More than 200 cases of the disease have so far been reported.

The underlying factor behind the outbreak of typhoid is the shortage of water.

Mabvuku is one place where residents struggle to get access to clean water. The residents have dug wells while boreholes have been sunk as alternative sources of clean water.

While for years Harare residents had thought that water problems are for those living in Eastern suburbs, which are furthest from Motorn Jeffrey Waterworks, the problems have come close next door. Suburbs such as Dzivarasekwa, Budiriro, Highfield, Glen Norah and Glen View also have serious water problems. Pessimists say the situation will become even worse while prophets of doom say the whole capital will end up being supplied by boreholes and wells.

But the million-dollar question is, has Harare really come to such a stage whereby residents have to accept that the city fathers cannot provide water?

Harare Residents’ Trust Coordinator, Mr Precious Shumba sees the typhoid outbreak as a sign of a gloomy future unless drastic measures are urgently taken.

For local government expert, Mr Percy Toriro, the typhoid outbreak in Harare is a clear sign of a failed system.
For years, the Harare City Council has been talking about alternative water sources but no action has really taken place on the ground. The peg that was planted at the proposed site of Kunzvi Dam ages ago has now gathered rust and has probably disappeared by now. Kunzvi Dam is a long-term solution.

Yet, the painful fact about Harare is that the council is simply failing to harness water from dams, purify it and supply residents who pay exorbitant charges every month.

While we huff and puff trying to find solutions, it is sad to realise that the capital’s authorities are clueless. The authorities have no solution to the capital’s water woes and are not treating the matter with the urgency it deserves.

For the ordinary person in Mabvuku, who has not accessed tap water for years, the question is: Can such a council continue to be entrusted with such a vital service delivery? Does the council still have a right to collect water rates? Or is it a matter of wrong people being given such an important mandate?

I remember the days when water in the taps sometimes used to come out cloudy and with a strong smell of the purification chemicals the City Council would use on the water. When this would happen some of us would complain that they were using too many of these purification chemicals and that they made the water taste ‘funny’. Indeed, others amongst us even wondered if these chemicals might be poisonous or harmful to our health. Ah, the good old days!
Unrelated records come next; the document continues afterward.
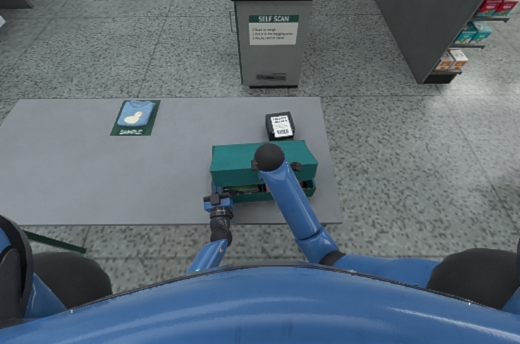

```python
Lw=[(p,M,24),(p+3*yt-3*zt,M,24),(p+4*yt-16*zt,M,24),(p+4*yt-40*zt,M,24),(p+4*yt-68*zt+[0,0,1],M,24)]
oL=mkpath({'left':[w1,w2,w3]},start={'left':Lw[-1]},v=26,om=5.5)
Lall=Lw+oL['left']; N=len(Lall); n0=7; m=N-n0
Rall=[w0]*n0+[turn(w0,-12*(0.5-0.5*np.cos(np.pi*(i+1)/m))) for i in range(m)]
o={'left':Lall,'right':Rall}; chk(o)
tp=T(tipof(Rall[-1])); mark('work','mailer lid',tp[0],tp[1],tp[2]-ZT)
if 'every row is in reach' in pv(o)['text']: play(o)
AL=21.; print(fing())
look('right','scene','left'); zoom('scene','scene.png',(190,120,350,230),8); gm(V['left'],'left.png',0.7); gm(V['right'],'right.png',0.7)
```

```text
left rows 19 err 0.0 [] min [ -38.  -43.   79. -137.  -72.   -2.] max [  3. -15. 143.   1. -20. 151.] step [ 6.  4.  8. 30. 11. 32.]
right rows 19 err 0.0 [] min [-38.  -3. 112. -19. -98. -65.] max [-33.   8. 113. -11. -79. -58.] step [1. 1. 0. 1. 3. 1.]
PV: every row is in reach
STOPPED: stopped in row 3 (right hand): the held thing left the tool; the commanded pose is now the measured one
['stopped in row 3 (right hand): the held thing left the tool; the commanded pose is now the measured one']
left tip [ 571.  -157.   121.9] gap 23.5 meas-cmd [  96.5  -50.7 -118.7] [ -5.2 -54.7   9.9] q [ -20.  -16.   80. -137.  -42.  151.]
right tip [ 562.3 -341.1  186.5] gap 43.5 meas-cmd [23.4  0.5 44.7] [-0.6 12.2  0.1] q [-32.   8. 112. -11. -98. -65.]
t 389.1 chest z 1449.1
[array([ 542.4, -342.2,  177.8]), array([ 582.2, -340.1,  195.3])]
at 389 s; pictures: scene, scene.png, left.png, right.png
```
The water that comes out of our taps today is now harmful, and with its signature tinge of yellow-brown, is now a far cry from the cloudy, overly clean waters of old.

Many of Harare’s resident’s don’t even get to see this dirty water gushing out of their taps, as they no longer get City Council water. As a result, many are using and reusing dirty water from anywhere and everywhere. The water in Harare is no longer safe. In its latest assault on the City of Harare, the deadly water has hospitalised 211 (and counting) people. With the memory of the cholera outbreak of 2008 still fresh in our minds, I am perplexed that the council is doing absolutely nothing, when they know only too well how bad the situation can become.